Academic Editor: David H. Vesole

Copyright © 2009 Adele Bolognese et al. This is an open access article distributed under the Creative Commons Attribution License, which permits unrestricted use, distribution, and reproduction in any medium, provided the original work is properly cited.

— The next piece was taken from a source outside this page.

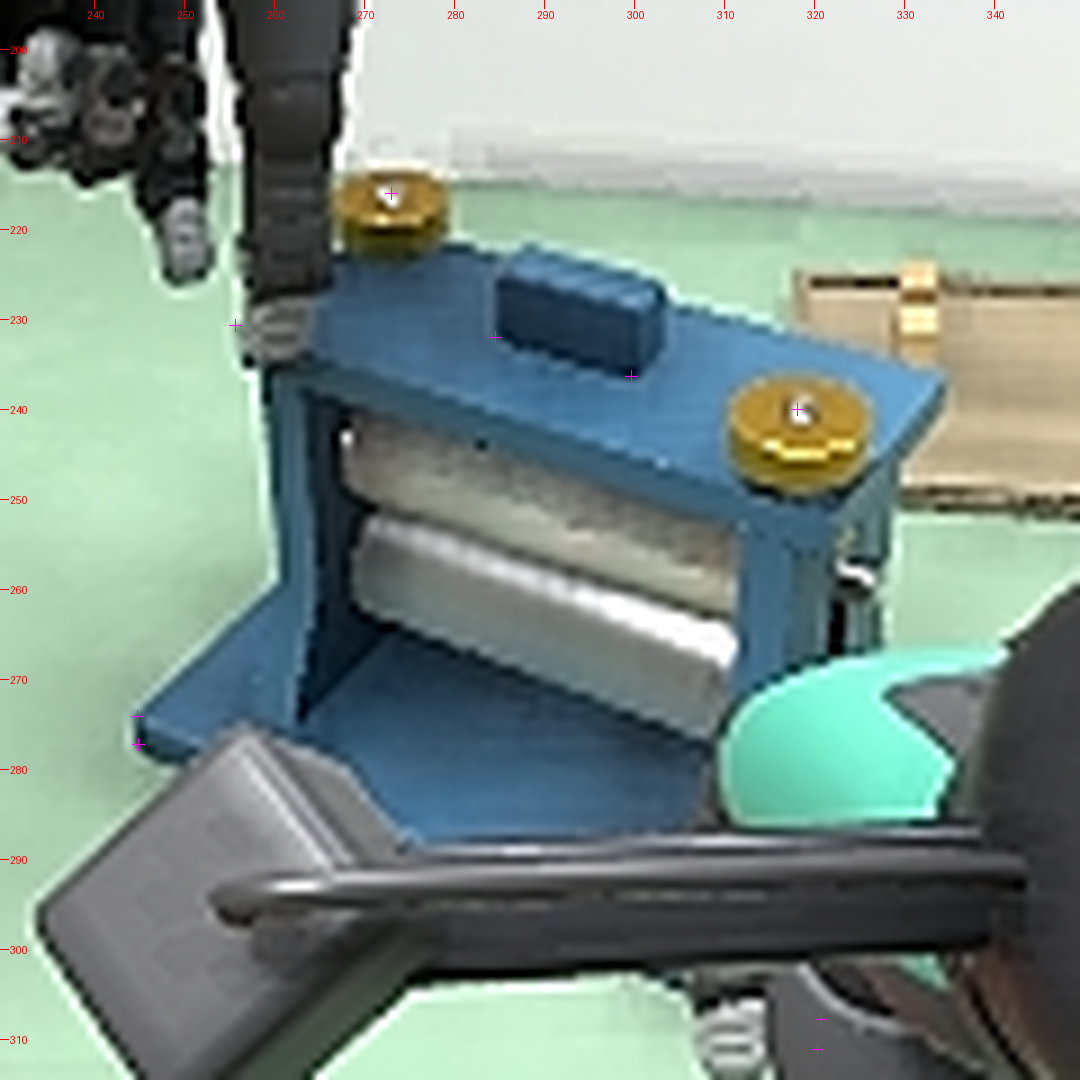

The (R)-3-methyl-1-((S)-3-phenyl-2-(pyrazine-2-carboxamido)propanamido)butyl-boronic acid, bortezomib (BTZ), which binds the 20S proteasome subunit and causes a large inhibition of its activity, is a peptidomimetic boronic drug mainly used for the treatment of multiple myeloma. Commercial BTZ, stabilized as mannitol derivative, has been investigated under the common conditions of the clinical use because it is suspected to be easily degradable in the region of its boronic moiety. Commercial BTZ samples, reconstituted according to the reported commercial instructions and stored at 4 C , were analyzed by high-field nuclear magnetic resonance spectroscopy in comparison with identical samples bubbled with air and argon, respectively. All the samples remained unchanged for a week. After a month, the air filled samples showed the presence of two main degradation products (6% of starting material), the N-(1-(1-hydroxy-3-methylbutylamino)-1-oxo-3-phenylpropan-2-yl) pyrazine-2-carboxamide (BTZ1; 5%, determined from NMR integration) and the (S)-N-(1-(3-methylbutanamido)-1-oxo-3-phenylpropan-2-yl)pyrazine-2-carboxamide (BTZ2; 1%, determined from NMR integration), identified on the basis of their chemical and spectroscopic properties. The BTZ1 and BTZ2 finding suggests that, under the common condition of use and at 4 C , commercial BTZ-mannitol is stable for a week, and that, in time, it undergoes slow oxidative deboronation which partially inactivates the product. Low temperature and scarce contact with air decrease the degradation process.